Let's say you and I are identical twins. We eat the exact same things, do the exact same amount of work, etc every single day.
Let's say I am getting sick and go to my doctor, who prescribes a round of Cipro to kill a bug I've picked up.
We continue to eat the same and workout the same. Will be both gather the same nutrients from that equal amount of food?
Or similar situation but one twin has a thryroid that isn't functioning properly. Same question.
Calories in and out is the main equation, but there are variables that can impact it dramatically.

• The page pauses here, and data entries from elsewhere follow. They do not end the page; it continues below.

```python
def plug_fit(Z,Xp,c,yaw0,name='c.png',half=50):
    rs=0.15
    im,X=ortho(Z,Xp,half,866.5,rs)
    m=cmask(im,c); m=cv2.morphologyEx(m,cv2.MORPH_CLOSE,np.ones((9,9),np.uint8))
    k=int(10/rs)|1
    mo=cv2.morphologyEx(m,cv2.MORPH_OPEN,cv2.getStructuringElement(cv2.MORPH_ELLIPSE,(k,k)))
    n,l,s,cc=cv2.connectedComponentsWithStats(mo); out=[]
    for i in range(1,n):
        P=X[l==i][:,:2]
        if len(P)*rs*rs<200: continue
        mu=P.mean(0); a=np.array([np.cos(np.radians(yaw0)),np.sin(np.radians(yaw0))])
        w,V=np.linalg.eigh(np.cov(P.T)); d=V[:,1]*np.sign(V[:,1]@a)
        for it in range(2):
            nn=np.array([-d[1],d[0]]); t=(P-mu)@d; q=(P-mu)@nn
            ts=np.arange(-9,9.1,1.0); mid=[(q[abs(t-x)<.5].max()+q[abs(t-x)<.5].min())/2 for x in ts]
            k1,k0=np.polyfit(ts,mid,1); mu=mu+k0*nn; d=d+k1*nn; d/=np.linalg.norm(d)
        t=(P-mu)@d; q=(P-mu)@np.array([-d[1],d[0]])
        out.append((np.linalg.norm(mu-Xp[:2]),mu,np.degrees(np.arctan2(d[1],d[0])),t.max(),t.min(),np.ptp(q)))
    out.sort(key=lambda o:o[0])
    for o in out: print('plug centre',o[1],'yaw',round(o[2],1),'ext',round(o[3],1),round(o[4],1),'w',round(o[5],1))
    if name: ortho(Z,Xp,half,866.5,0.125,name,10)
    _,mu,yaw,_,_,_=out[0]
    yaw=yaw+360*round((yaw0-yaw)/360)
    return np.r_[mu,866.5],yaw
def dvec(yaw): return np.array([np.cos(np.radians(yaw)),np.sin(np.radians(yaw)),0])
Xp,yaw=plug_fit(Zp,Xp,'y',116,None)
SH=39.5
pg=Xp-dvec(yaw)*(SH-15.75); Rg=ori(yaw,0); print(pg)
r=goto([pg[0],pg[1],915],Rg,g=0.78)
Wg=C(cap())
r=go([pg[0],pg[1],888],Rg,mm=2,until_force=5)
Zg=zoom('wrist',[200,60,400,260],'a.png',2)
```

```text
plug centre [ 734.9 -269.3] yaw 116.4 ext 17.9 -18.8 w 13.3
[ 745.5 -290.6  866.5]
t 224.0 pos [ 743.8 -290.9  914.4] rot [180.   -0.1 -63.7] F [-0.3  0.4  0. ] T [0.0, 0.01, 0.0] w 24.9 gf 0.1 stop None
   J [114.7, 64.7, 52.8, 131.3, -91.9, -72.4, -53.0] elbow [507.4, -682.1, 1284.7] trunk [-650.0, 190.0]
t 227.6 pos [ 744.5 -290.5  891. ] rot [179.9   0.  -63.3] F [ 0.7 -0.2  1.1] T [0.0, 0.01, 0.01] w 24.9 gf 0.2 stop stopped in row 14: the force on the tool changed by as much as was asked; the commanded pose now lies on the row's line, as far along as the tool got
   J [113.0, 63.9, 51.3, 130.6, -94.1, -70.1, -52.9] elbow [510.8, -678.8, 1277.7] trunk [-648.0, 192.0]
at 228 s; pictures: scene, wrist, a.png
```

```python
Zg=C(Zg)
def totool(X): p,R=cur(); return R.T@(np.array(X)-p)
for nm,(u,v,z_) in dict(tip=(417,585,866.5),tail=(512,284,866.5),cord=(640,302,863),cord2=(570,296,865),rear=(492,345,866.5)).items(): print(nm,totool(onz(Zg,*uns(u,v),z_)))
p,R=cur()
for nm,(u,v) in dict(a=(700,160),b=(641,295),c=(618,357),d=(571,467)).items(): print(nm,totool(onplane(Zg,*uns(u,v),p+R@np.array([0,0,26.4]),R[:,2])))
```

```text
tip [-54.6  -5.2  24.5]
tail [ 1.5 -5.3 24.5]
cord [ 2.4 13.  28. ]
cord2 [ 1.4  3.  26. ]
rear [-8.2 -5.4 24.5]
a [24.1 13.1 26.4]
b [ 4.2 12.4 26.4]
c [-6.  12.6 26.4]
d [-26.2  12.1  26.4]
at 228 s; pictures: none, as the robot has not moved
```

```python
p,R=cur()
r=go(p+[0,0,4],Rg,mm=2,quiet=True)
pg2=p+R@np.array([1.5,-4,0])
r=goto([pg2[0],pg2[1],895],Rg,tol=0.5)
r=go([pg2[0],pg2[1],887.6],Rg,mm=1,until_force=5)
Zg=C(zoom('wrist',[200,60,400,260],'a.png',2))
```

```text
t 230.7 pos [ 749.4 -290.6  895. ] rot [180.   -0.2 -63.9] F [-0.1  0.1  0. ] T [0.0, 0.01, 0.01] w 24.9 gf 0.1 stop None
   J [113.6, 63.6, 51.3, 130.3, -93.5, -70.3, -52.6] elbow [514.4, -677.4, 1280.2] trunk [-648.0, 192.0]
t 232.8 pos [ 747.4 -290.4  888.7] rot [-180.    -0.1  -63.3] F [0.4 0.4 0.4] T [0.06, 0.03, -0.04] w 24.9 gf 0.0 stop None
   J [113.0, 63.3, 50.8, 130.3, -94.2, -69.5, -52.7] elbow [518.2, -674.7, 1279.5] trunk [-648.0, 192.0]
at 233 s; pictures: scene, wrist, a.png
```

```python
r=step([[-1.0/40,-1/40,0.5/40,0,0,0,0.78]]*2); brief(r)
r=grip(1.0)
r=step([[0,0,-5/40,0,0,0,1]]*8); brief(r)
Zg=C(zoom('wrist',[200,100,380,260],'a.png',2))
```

Primal since August 2012. CW: 317.
1/8/13: 303.5 | 2/12/13: 298.5 | 2/26/13 295 | 3/07/2013 291.5
I'm asking why you think a low carbohydrate diet increases insulin sensitivity; what the mechanism is.
Less dietary carbohydrate --> less stimulus for the beta cells of the pancreas to secrete insulin --> less serum insulin --> less insulin tolerance in the body tissues
I'm not claiming to be a molecular biologist. That makes sense to me. If it's inherently a wrong thought process, please explain why.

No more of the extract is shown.